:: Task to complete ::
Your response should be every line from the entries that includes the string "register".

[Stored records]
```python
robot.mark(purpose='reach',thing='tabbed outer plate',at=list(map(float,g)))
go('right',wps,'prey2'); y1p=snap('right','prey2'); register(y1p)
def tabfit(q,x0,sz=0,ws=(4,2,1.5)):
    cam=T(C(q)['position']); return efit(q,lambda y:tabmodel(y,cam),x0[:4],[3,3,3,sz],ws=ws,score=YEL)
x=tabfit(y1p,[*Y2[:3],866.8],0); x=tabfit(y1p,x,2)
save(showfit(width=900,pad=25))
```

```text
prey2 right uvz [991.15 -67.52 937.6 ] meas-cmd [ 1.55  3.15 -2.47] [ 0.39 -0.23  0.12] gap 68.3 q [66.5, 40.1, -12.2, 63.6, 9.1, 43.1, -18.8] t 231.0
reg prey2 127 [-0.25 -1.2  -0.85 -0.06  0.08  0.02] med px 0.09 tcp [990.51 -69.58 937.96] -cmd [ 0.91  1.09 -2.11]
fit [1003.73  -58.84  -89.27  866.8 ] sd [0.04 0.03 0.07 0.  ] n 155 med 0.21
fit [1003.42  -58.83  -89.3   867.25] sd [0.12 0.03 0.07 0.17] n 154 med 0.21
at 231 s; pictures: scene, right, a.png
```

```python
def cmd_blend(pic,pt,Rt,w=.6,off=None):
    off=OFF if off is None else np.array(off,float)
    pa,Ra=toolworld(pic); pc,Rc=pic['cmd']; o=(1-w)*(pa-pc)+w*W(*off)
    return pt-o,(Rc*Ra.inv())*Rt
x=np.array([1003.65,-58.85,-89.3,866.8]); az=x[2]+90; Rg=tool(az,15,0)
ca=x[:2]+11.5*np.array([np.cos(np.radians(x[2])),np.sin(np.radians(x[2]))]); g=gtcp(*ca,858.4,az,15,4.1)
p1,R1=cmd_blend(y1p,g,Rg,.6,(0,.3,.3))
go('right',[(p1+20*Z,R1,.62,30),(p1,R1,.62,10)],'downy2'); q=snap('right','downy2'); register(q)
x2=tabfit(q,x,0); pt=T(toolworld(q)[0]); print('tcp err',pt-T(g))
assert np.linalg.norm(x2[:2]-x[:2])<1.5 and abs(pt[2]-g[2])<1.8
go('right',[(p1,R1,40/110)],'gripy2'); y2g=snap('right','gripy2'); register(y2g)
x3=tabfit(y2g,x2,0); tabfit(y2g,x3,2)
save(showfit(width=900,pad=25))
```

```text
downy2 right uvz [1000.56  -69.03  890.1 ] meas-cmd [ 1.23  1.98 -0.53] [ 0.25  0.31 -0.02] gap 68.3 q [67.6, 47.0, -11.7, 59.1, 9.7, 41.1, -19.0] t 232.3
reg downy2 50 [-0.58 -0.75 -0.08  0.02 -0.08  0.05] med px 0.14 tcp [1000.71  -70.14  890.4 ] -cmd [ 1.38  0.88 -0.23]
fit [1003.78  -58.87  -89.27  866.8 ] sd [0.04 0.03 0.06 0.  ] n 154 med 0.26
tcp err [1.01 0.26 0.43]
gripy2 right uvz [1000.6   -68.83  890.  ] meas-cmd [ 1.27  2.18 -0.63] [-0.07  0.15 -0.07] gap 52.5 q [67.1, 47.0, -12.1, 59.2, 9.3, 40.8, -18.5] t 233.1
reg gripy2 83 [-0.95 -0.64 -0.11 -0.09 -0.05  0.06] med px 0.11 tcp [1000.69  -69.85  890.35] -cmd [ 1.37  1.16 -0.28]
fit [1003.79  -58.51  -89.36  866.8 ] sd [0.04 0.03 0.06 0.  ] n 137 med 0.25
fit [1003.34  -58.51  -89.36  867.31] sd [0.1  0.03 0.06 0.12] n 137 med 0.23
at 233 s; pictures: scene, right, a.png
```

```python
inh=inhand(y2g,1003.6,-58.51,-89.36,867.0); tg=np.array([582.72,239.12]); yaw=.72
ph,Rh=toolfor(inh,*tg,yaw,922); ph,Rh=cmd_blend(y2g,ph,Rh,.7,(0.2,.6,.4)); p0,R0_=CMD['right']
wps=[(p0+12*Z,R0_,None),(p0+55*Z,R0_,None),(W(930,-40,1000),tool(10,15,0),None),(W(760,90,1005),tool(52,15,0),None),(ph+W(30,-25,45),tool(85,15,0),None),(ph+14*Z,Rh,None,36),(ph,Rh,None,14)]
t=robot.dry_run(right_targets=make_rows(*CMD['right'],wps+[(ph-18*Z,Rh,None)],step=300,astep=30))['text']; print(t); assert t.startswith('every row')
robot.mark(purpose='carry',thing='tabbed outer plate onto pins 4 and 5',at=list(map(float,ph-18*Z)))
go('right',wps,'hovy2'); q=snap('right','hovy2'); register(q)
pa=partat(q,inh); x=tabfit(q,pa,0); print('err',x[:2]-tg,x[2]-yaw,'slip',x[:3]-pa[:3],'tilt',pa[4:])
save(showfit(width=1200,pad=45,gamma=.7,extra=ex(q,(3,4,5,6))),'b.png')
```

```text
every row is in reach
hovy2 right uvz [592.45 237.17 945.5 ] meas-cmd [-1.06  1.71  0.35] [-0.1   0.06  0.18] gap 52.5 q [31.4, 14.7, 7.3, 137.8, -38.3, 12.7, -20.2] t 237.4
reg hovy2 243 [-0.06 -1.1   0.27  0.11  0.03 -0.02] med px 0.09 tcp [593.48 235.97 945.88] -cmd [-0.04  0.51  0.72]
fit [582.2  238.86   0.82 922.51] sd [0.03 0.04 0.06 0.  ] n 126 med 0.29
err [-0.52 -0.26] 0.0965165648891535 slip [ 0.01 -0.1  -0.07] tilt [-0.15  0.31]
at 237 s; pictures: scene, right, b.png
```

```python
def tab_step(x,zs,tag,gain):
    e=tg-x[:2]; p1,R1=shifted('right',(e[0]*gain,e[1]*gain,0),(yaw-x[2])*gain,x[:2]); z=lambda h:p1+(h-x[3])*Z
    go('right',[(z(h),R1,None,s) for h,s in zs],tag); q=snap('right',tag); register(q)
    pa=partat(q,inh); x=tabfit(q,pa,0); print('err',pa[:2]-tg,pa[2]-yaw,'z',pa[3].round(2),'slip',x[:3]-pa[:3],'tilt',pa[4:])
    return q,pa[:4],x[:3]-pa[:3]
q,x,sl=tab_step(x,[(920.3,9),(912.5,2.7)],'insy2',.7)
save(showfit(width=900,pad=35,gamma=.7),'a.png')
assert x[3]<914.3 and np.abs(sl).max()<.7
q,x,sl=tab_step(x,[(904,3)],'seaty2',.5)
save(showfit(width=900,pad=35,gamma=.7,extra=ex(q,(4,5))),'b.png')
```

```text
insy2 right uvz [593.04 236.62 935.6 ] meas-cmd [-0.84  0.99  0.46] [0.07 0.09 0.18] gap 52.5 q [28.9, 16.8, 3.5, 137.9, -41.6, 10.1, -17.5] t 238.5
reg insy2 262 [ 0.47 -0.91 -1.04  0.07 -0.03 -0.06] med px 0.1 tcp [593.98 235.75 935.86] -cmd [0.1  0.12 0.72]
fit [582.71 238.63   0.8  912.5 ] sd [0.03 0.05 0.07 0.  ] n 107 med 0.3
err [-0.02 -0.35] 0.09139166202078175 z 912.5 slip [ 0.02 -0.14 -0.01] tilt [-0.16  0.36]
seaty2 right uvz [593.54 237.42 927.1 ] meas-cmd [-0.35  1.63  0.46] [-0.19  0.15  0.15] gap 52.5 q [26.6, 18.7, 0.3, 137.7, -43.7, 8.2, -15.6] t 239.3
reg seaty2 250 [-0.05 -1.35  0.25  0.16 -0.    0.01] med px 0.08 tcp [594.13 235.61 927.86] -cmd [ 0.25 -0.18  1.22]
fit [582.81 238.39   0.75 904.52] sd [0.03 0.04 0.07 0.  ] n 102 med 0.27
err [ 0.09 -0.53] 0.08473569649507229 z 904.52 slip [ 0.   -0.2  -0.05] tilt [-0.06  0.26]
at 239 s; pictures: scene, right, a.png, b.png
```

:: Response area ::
go('right',wps,'prey2'); y1p=snap('right','prey2'); register(y1p)
go('right',[(p1+20*Z,R1,.62,30),(p1,R1,.62,10)],'downy2'); q=snap('right','downy2'); register(q)
go('right',[(p1,R1,40/110)],'gripy2'); y2g=snap('right','gripy2'); register(y2g)
go('right',wps,'hovy2'); q=snap('right','hovy2'); register(q)
    go('right',[(z(h),R1,None,s) for h,s in zs],tag); q=snap('right',tag); register(q)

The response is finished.